While many of us were thinking about family and Christmas in December 2009, PETA along with many animal rescue groups were getting ready to go process the largest ever rescue and seizure of exotic animals in USA history.  The place was Arlington, Texas.  The name was Global Exotic. Owned by Jensen and Vanessa Shaw from New Zealand. 

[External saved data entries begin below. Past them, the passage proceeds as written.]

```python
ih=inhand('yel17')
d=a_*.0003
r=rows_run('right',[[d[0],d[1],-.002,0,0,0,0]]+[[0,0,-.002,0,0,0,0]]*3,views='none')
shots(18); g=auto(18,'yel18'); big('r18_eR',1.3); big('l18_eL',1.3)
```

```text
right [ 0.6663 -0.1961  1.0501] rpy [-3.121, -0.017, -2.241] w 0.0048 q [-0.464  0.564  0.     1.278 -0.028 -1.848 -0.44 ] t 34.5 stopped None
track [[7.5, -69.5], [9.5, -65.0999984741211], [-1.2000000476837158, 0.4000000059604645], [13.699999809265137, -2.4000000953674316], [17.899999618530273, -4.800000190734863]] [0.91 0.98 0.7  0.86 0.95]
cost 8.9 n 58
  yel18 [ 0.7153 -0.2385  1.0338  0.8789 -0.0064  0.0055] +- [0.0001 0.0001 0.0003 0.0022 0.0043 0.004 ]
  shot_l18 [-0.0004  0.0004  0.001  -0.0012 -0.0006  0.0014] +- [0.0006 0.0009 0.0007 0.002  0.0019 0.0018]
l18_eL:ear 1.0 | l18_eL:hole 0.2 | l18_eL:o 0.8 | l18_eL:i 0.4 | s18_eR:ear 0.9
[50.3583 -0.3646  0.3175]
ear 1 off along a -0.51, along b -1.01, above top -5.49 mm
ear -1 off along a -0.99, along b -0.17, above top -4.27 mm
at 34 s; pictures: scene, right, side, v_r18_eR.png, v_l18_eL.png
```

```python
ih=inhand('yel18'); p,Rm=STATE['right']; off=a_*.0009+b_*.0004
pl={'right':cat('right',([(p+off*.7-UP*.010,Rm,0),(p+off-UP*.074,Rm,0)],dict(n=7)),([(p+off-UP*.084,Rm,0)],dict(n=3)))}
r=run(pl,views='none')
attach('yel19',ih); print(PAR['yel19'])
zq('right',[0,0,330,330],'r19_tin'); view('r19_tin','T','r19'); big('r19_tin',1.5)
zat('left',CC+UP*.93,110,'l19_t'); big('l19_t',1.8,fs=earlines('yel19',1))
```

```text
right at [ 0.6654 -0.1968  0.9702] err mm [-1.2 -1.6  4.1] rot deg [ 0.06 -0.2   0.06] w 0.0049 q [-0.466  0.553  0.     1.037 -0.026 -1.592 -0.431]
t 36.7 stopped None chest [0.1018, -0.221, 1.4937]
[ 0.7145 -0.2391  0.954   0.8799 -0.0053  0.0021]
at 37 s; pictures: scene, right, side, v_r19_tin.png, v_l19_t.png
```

 A total of 3 employees were responsible for caring for all of the animals and reptiles at Global Exotic.  One of these three was an undercover PETA member who was instrumental in providing the legal authorities with photographs, videotapes and testimony.  His efforts to document the lack of supplies and horrible living conditions at the Global Exotics site weighed heavily on the authorities to take action.

 

Susan A. Brown, DVM worked for months before this seizure to help coordinate the many rescue groups and SPCA's with PETA to help organize different groups and specialists who actively became involved on site and off site to coordinate their efforts once the judge came to a decision.  It became the largest rescue ever in the history of PETA of animal and reptiles.

 

An overwhelming number of animals and reptiles were involved in this seizure.  Approximately 27.000 animals and reptiles total were surviving under critical conditions.  As you can guess this was no small undertaking from the get go. It took 6 vets and many volunteers 12 hours to inventory and examine all these creatures to be documented as the living and the dead at Global Exotics.  Some 4 thousand animals were either found dead or in need of help to cross over. Global Exotics used freezers to help speed the sick and dying to cross.  An all-volunteer crew was handling some 500 species of animals in total. Many animals were cannibalizing each other just to survive.   This included numerous species that are herbivores. Bowls were found with contaminated food and many filled with mold, feces and urine.  Many suffered from infected wounds, dehydration, malnutrition, and were traumatized. It wasn’t unusual to have 500 assorted animals tossed in a dumpster a day. Some animals would be held in shipping crates anywhere from 48 hours to 2 weeks before being unpacked or shipped.  Sundays the business was closed and everything was at a stand still.  Global Exotics workers used half a day packing and or unpacking animals, then feeding and watering the half of day. (At least that’s what they said they did)  On seizure day December 15, 2009 just to name a few of the animals found: 3 Sloth’s, Ringtail lemurs, Kuwaiti Munds, small frogs kept in 2 liter bottles, 4,000 turtles for the food trade, 550 hedgehogs of which sixty were pregnant and gave birth after the raid in safe clean surroundings. There were 38 prairie dogs as well as some Wallabies, which were shipped out two-in-a crate.  Volunteers talked of how on the morning of the third day after the seizure they came in to the rescue building to find silence and calm.  Each day before this they were greeted by the constant screaming of all the animals rescued.  `We were told that the Shaws at one of their hearings tried to avoid jail time by turning the animals over to zoos. I am glad to say that, that didn't happen.